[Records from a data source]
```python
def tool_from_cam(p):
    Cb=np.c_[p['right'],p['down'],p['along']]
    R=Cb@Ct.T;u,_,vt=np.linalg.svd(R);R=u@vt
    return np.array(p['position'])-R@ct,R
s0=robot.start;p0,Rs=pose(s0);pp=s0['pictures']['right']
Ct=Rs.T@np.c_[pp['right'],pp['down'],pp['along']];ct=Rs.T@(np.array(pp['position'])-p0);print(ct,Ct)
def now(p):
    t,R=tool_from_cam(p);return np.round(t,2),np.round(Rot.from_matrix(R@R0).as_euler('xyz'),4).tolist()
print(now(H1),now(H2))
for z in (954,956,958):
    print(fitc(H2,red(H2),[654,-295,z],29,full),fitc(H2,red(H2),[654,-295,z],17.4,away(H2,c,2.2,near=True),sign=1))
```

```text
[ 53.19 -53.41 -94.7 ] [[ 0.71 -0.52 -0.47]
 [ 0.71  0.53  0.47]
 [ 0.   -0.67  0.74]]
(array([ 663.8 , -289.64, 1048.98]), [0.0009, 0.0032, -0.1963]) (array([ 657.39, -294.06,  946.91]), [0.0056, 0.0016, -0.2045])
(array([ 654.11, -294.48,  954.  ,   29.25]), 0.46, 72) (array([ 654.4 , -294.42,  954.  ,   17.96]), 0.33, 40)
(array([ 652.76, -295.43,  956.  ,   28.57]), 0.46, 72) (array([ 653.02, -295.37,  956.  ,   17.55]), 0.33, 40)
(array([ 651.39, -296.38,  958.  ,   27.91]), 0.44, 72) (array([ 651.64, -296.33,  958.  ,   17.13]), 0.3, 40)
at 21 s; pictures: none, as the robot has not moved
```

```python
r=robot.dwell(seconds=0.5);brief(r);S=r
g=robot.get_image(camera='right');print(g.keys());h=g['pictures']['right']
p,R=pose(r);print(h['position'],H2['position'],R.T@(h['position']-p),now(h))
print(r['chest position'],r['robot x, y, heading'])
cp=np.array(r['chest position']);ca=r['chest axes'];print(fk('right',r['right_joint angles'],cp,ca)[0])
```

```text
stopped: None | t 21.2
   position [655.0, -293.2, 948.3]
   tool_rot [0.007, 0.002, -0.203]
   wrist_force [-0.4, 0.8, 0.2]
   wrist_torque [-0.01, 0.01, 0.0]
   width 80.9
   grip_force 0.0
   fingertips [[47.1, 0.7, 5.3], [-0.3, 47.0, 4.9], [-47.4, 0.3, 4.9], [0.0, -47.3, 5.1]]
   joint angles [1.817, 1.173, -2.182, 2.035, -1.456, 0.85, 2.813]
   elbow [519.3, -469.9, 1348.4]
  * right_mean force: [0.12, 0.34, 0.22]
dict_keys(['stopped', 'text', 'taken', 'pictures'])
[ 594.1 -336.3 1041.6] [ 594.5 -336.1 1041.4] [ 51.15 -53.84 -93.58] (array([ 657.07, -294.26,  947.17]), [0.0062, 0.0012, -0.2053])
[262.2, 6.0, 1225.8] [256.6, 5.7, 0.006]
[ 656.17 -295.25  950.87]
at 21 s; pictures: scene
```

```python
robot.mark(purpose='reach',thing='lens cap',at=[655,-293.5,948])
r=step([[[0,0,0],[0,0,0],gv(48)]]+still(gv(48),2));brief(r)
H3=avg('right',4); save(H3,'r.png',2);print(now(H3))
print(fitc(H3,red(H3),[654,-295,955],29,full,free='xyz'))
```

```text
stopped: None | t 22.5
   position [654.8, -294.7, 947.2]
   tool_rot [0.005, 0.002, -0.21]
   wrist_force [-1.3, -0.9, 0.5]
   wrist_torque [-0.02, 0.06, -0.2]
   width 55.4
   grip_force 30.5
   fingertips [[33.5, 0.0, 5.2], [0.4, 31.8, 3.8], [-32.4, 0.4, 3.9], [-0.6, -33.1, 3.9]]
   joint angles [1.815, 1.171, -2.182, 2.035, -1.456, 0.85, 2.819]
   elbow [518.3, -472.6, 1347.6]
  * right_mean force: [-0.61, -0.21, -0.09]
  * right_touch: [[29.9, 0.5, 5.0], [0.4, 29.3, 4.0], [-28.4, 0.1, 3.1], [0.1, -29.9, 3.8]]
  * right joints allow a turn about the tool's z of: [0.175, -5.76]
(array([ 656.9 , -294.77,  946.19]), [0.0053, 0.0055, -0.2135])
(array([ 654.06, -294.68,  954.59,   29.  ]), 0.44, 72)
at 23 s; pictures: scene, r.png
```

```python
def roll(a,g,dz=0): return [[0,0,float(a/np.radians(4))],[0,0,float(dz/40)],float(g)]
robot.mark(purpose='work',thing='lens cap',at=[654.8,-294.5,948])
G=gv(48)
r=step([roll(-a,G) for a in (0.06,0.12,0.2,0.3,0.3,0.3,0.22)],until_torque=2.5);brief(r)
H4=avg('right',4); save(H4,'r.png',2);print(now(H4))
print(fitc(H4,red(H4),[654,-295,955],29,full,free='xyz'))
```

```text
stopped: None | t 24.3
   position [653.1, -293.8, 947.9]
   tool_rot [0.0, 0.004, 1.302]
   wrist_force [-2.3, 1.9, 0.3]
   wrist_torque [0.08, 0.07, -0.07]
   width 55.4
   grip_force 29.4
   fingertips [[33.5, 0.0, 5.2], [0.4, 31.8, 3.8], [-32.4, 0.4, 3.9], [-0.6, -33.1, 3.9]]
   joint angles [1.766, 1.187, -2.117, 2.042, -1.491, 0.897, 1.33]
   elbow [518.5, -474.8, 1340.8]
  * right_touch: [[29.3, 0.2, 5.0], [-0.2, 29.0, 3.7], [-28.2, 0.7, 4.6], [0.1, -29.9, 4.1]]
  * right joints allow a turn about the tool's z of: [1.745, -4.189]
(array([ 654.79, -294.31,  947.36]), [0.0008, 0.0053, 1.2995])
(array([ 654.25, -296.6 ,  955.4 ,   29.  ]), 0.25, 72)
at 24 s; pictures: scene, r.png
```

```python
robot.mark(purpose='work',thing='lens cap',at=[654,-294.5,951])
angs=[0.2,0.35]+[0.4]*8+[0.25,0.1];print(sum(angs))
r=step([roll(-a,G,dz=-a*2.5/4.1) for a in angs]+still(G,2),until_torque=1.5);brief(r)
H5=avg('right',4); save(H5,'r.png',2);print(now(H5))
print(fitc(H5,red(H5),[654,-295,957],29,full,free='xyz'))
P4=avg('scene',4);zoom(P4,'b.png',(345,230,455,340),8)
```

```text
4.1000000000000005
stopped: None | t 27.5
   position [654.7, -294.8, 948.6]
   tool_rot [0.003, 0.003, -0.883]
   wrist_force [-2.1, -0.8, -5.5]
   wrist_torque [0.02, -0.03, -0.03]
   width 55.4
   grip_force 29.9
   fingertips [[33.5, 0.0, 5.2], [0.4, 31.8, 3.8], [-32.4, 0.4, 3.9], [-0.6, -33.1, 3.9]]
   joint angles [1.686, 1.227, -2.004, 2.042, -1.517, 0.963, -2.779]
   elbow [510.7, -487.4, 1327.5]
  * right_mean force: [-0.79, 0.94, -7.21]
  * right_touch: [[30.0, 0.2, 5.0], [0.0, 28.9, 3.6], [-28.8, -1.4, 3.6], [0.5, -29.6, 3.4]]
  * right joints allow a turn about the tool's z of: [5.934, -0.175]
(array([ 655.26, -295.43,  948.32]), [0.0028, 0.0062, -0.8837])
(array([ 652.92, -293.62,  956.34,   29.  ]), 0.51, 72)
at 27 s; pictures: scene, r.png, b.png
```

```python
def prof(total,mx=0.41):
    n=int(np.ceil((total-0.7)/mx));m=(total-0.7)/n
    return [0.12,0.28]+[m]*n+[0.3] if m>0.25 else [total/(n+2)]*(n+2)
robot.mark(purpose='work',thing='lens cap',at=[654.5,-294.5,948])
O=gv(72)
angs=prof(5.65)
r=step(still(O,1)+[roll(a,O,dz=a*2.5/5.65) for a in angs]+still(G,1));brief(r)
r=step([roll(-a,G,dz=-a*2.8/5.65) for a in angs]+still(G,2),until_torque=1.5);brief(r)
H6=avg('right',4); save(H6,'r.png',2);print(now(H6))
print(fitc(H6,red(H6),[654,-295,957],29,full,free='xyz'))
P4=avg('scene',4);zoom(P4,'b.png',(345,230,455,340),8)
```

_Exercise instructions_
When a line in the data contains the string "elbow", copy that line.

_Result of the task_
   elbow [519.3, -469.9, 1348.4]
   elbow [518.3, -472.6, 1347.6]
   elbow [518.5, -474.8, 1340.8]
   elbow [510.7, -487.4, 1327.5]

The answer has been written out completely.